Theoretically, we can distinguish three basic types of spatial distribution:

  1. uneven distribution according to the principle of randomness,
  2. even distribution,
  3. uneven group layout.

An uneven distribution by chance would be possible only in an environment where living conditions in any part of the habitat are the same. An even distribution would be possible if the individuals in the habitat were distributed as plants in agricultural crops. These two types of spatial distribution in nature are almost non-existent, so the most common basic type of spatial distribution is considered to be uneven group distribution.

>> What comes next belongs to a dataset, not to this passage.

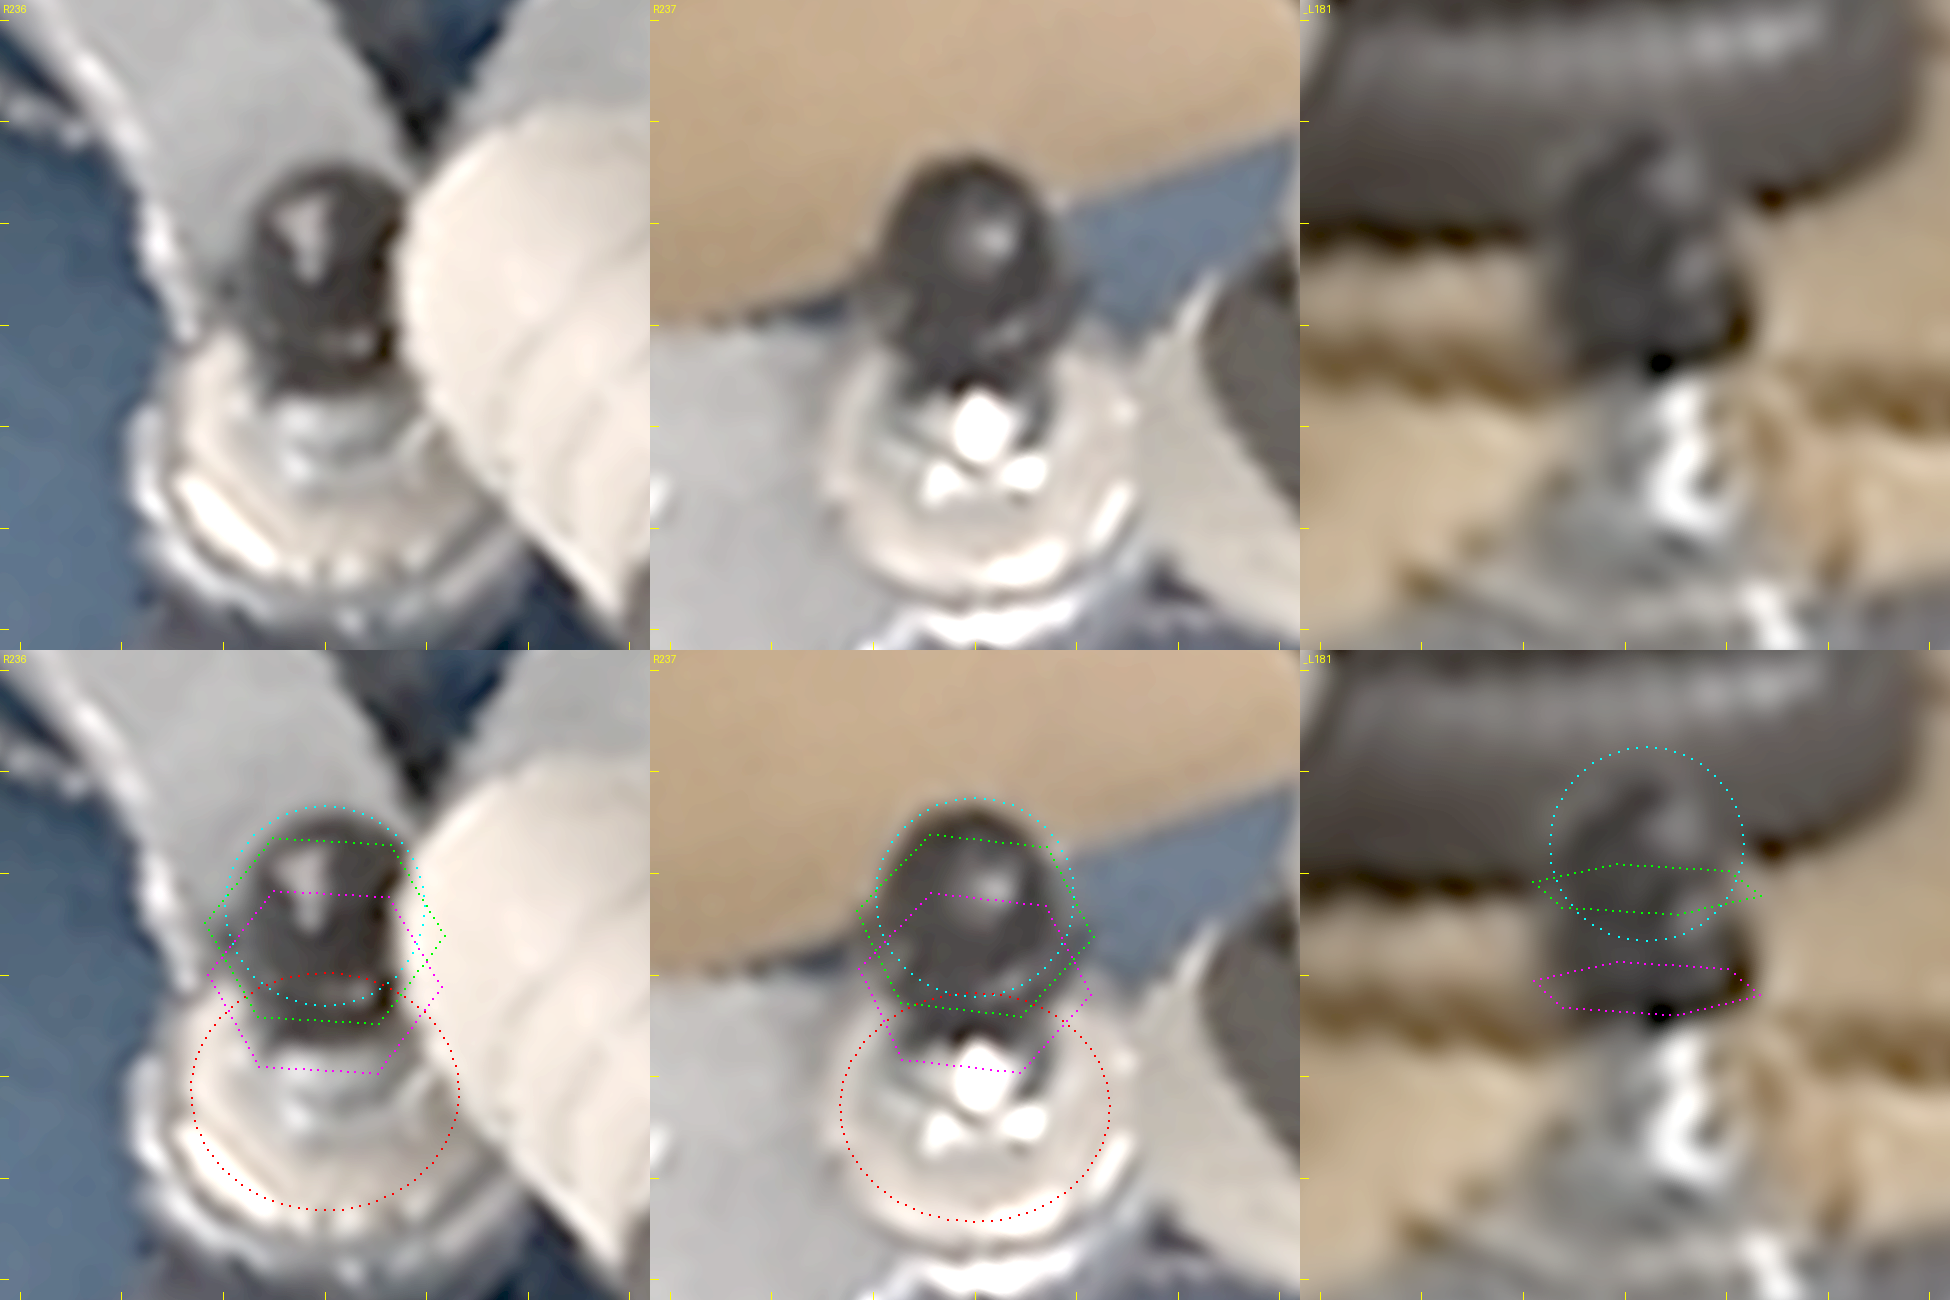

This type of spatial distribution implies an uneven and most often group distribution on the surface of the habitat, and even in those animal species that are characterized by a predominantly individual (solitary) way of life, because they are in groups, at least during mating and rearing their young. ), and this arrangement depends on the arrangement of food or suitable places for shelter and reproduction. The social behavior of animals has an obvious influence on the spatial distribution of individuals.

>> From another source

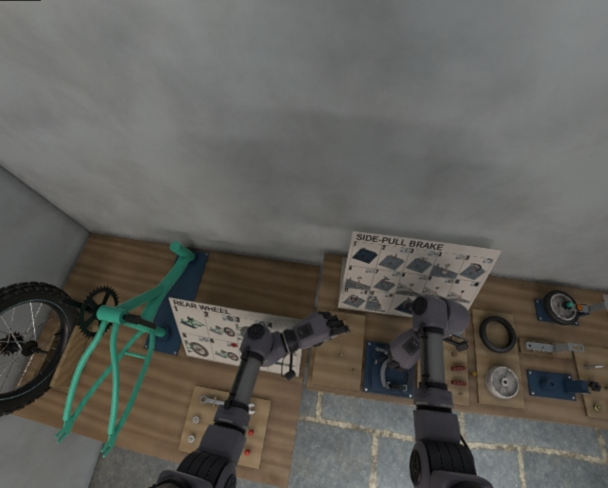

In hunting management, we try to disperse the game throughout the habitat through breeding measures, but in practice this is very difficult to achieve. By managing and adapting hunting grounds to habitat improvement measures, we can create conditions in which wildlife can maximize the number of young produced, but we cannot dictate the distribution of individuals per habitat. To understand the behavior of wild animals in the habitat, it is necessary to study the parameters of population dynamics (growth, mortality), observe wild animals within the ecosystem in which they live (forest or field community), monitor the game-habitat interaction (peace-shelter-food) and the impact of habitats on the condition (excessive number of game or too many social gatherings – herds, packs, etc.), and take into account human activities on the game population and any segment of the ecosystem (soil, forest, water, etc.) . Knowing the movements of wild animals can be useful to us because we can predict which species will appear in which area and at what time, so we distinguish:

– areas of activity – daily movements of animals in order to meet basic living needs (food, water, etc.),

– braking areas – the area that the female actively defends and drives away other females that

approaching that surface and forms an integral part of the female’s overall area of ​​activity.

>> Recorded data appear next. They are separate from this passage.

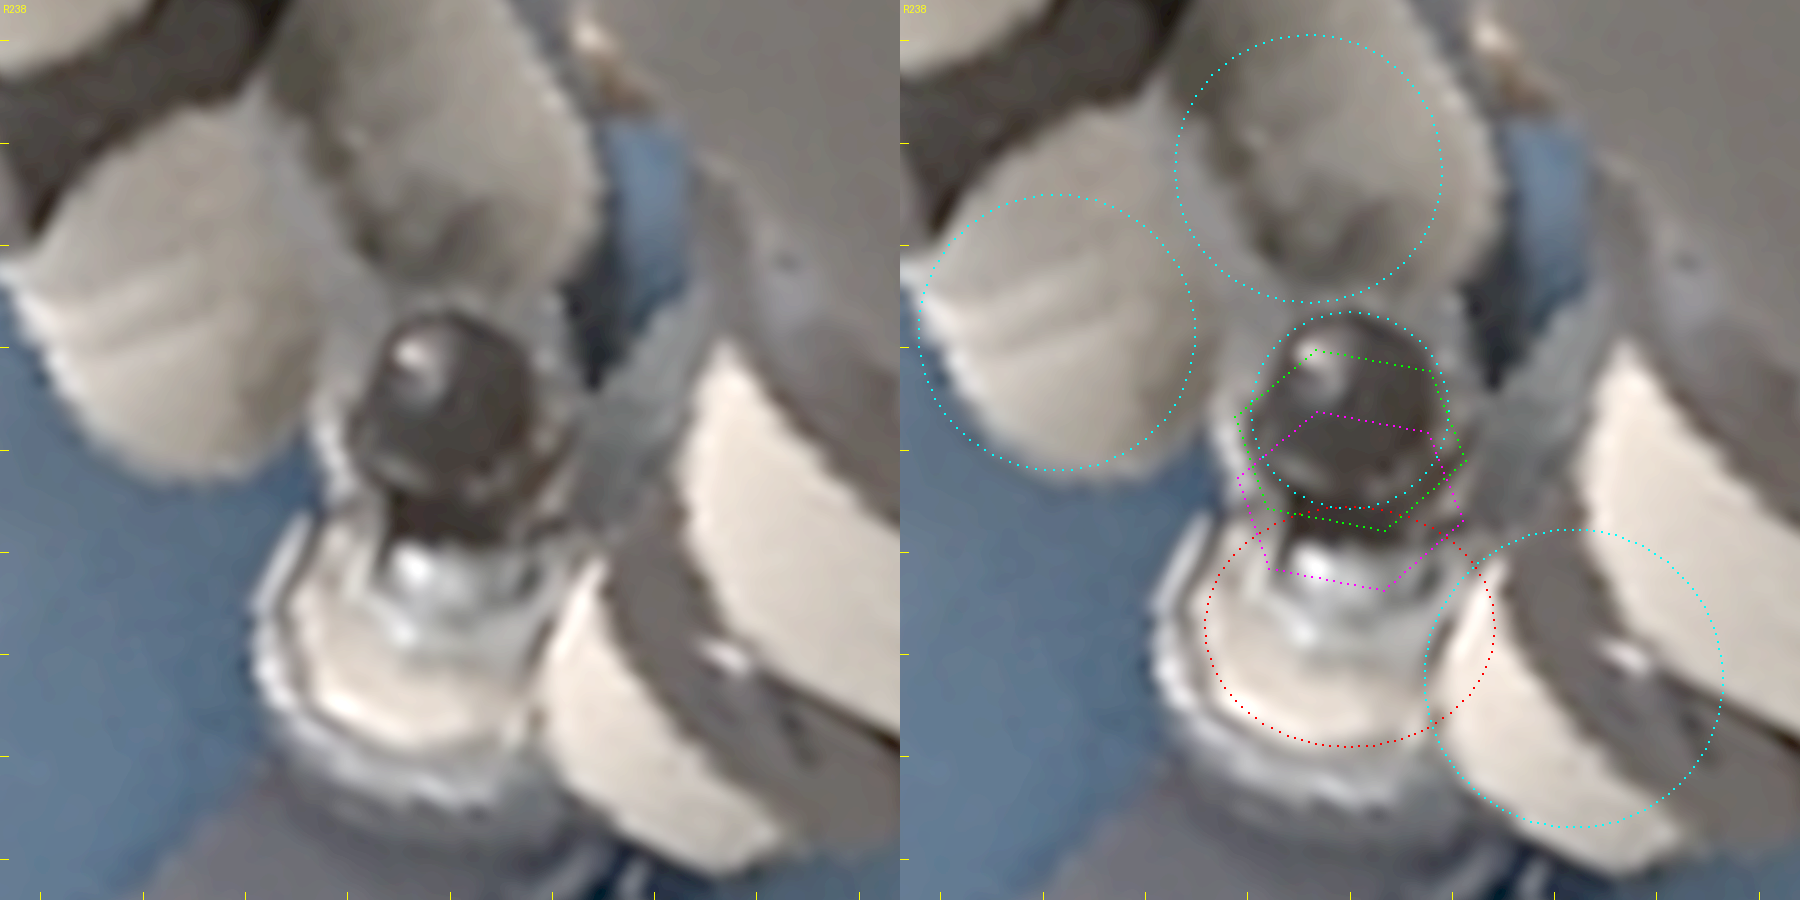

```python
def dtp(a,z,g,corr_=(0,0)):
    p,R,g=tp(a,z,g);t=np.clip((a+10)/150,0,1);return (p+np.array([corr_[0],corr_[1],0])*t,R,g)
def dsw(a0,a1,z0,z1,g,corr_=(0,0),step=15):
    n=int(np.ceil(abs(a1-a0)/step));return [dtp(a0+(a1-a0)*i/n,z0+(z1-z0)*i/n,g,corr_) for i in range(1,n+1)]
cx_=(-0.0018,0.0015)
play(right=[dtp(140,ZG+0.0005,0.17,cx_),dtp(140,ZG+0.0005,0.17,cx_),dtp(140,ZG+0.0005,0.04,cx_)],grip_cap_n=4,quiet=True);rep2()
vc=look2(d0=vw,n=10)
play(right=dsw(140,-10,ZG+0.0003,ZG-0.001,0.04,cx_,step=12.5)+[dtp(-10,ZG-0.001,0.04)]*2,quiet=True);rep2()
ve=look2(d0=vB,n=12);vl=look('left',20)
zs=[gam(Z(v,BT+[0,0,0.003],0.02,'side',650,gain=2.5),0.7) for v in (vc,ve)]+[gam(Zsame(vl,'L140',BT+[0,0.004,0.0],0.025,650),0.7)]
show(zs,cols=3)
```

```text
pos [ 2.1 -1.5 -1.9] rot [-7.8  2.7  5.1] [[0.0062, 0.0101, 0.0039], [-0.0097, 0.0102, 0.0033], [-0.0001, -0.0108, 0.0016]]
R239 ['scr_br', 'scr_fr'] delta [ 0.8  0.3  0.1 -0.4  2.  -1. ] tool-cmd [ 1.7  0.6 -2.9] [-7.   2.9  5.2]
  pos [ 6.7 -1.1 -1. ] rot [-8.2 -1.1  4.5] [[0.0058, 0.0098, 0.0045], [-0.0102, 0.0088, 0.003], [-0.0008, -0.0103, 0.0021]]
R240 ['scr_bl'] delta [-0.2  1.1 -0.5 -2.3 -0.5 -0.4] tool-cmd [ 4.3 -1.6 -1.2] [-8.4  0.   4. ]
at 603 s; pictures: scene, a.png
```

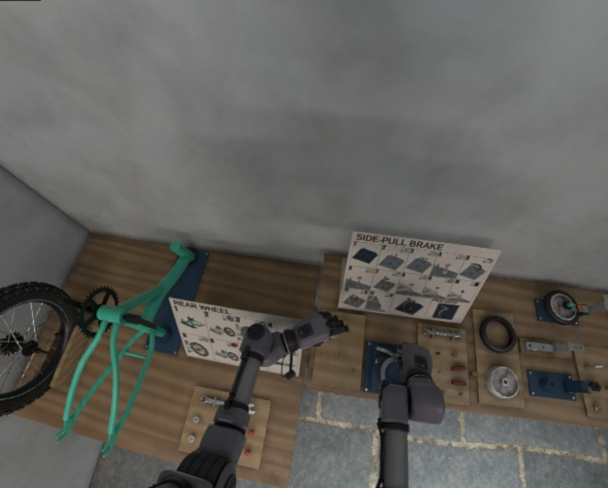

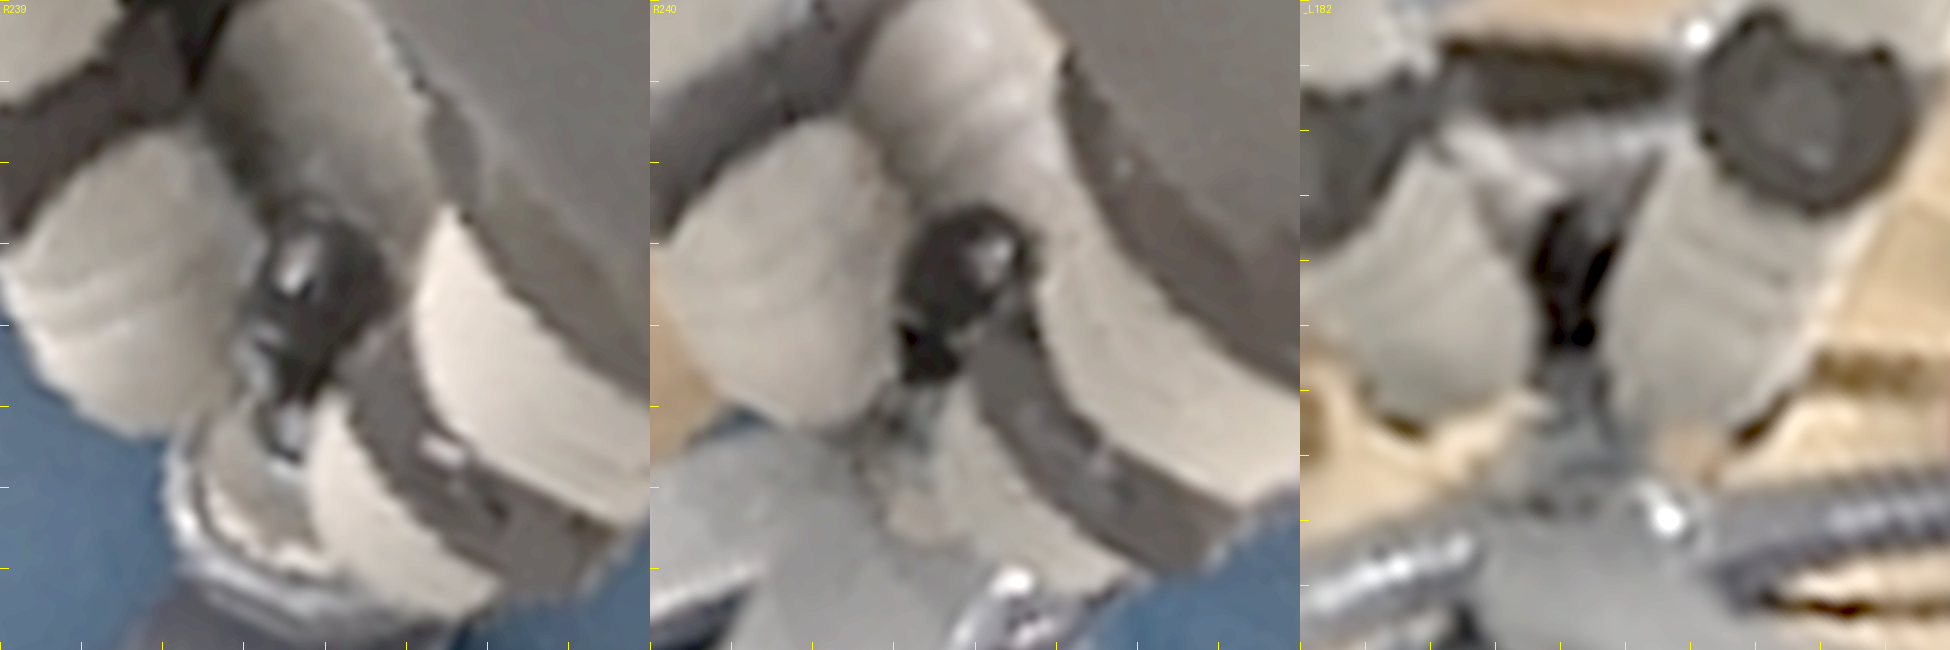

– migrations – seasonal, periodic movement, due to nutritional, social (gender segregation), climatic and other reasons.

Many species of wild animals are distributed in the hunting ground in the form of a shooting target, with the highest population density in the middle of an area, so this population density decreases from the center of the target, ie from the highest population density. The center of the highest population density is not always in the topographic center of the hunting ground, but is where the living conditions (peace-shelter-food) are best for a particular species. Likewise, there may be more of these centers with the highest population density, which depends on the way of life of a particular species, ie it depends on social stratification within the herd, seasonal migrations, sex separation during the year, etc. see how social relations and stratification within the herd, between the herd, and between the sexes can form multiple centers of high population density. In the case of roe deer, which is a remote and territorial species, it has been determined that in some areas within the hunting ground the territories are smaller and that there are more of them in relation to other areas of the same hunting ground where the territories are larger and therefore smaller. The dispersion of individuals on the surface of the hunting ground we manage is conditioned by the needs of individual species, and the most common factors are: provided peace, good shelter and the presence of food sources.